LightSail loses contact with Earth

Chuck Bednar for redOrbit.com – @BednarChuck

A computer problem during the test flight of the Planetary Society’s LightSail spacecraft has left the prototype satellite unable to communicate with mission control, preventing (at least for now) the scheduled deployment of its solar sails to ensure that they work as planned.

What went wrong? According to Engadget and Popular Science, LightSail’s hardware launched with an older version of its Linux-based operating system, and as it turns out, this version of the OS shipped with a major glitch. It was to transmit a series of data packets back to Earth, sending detailed information about its position and other relevant data.

After the first two days, however, the transmissions went silent. The Planetary Society believes that with each packet it sent, it created a file too big for the software to handle, causing the OS to crash. Specifically, once its file reached 32 megabytes in size, the flight system locked up. While the issue was fixed in later versions of the OS, it persists on LightSail’s system.

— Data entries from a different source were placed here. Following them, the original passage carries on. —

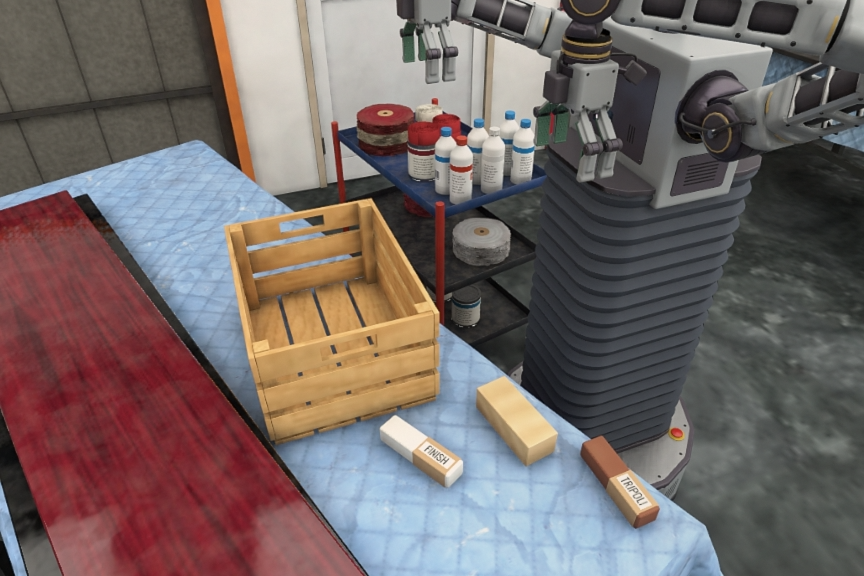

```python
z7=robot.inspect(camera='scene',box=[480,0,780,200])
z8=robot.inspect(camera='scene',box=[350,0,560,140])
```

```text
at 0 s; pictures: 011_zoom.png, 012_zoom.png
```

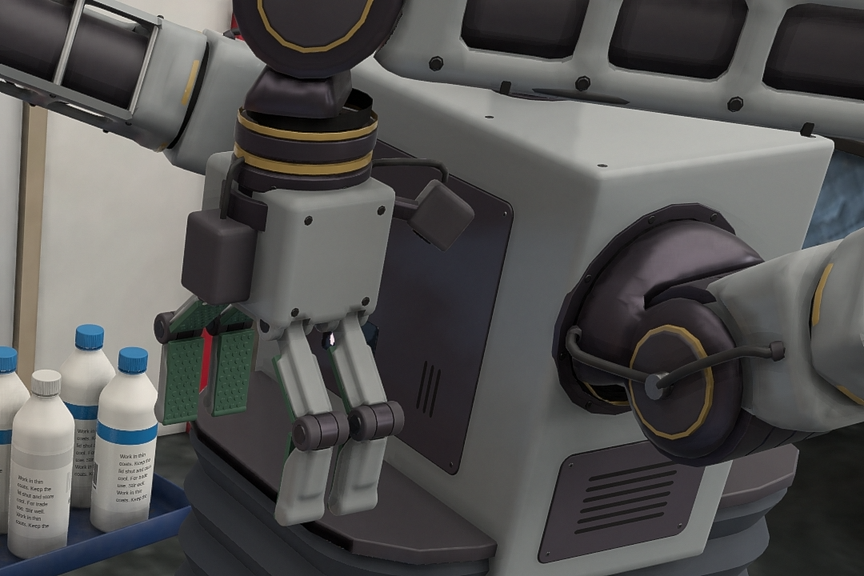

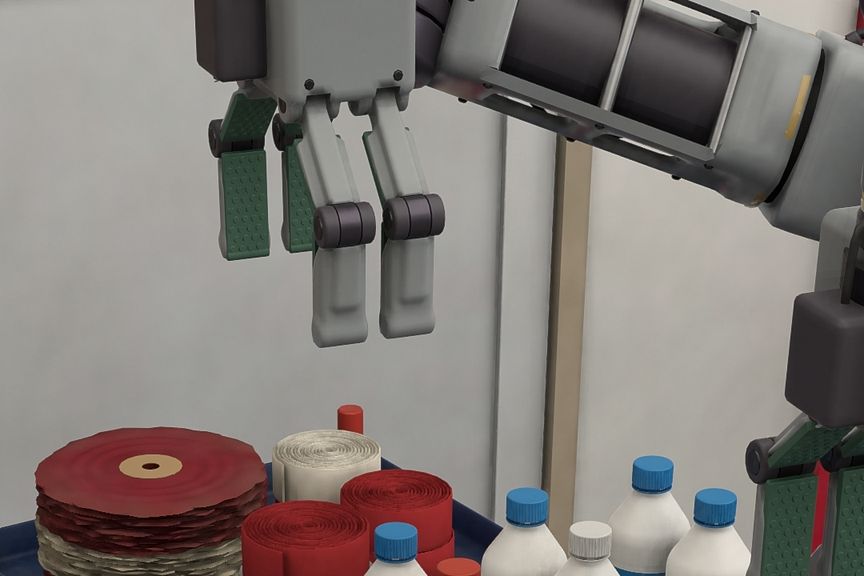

Fixing the likely frozen LightSail

For the time being, the Planetary Society has put the spacecraft’s primary mission on hold so that they can deal with the software issue. They believe that the system is frozen, and while the flight control team has been attempting to send commands to LightSail in order to get it to reboot, thus far their attempts have been to no avail.

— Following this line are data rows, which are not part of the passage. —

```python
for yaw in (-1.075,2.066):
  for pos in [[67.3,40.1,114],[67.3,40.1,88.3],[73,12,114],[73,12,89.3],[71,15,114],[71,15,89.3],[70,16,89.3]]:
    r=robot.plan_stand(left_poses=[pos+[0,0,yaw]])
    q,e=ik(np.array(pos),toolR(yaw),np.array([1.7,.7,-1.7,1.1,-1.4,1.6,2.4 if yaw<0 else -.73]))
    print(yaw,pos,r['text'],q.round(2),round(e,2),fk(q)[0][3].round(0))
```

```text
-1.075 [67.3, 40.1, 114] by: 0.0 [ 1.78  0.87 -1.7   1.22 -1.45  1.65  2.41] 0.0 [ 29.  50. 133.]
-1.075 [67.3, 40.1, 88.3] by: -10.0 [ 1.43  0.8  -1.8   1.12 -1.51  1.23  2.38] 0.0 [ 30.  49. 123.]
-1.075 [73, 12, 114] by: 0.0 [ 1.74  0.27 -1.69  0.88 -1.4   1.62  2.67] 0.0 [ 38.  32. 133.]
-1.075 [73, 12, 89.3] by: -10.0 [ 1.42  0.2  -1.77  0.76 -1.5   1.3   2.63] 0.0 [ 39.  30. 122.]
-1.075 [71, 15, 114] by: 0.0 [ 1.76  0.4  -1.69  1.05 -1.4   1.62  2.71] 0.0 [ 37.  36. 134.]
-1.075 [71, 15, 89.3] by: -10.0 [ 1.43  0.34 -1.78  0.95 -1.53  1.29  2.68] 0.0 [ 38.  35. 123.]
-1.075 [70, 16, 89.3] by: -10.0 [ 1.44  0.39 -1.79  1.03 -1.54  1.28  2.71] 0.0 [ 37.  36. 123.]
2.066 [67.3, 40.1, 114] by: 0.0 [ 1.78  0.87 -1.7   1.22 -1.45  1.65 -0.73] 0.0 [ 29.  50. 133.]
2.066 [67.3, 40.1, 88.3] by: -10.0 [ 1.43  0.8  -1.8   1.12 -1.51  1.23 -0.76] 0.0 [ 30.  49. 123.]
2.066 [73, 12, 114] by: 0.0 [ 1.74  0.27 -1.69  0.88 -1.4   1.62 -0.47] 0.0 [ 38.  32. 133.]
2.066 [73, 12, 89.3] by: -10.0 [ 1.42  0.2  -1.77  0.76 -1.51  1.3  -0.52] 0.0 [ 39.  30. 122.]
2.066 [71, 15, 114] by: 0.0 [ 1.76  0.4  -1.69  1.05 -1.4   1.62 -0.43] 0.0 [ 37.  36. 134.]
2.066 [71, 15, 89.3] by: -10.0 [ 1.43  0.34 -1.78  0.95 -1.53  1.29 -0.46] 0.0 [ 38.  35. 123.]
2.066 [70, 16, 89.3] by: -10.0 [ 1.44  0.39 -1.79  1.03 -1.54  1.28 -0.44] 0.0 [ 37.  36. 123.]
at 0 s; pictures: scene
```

“The team is looking into other possible ways to reboot the system, but there’s also the chance that charged particles in space may strike an electrical component of the system and zap it awake (no, seriously),” Popular Science said. “If that happens, the Planetary Society won’t waste any time and will deploy the solar sail immediately, lest the software freeze again.”

In a blog entry posted earlier this week, the Planetary Society said that personnel at both the Cal Poly San Luis Obispo and Georgia Tech ground stations would continue to be on the lookout for the probe as it passed by. The Cal Poly team would be automating the reboot command so that it would be sent to Light Sail on every few ground station passes, with the hope that one of the commands would find its way to the spacecraft and fix the issue.

Mission control personnel are also reportedly evaluating a series of fixes that could allow them to work around software vulnerability, if and when contact is reestablished. One, they explained, is a Linux file redirect that would send the contents of the problematic file to a null location – “a sort-of software black hole,” they explained. Early tests using this technique have been called “promising,” the organization said.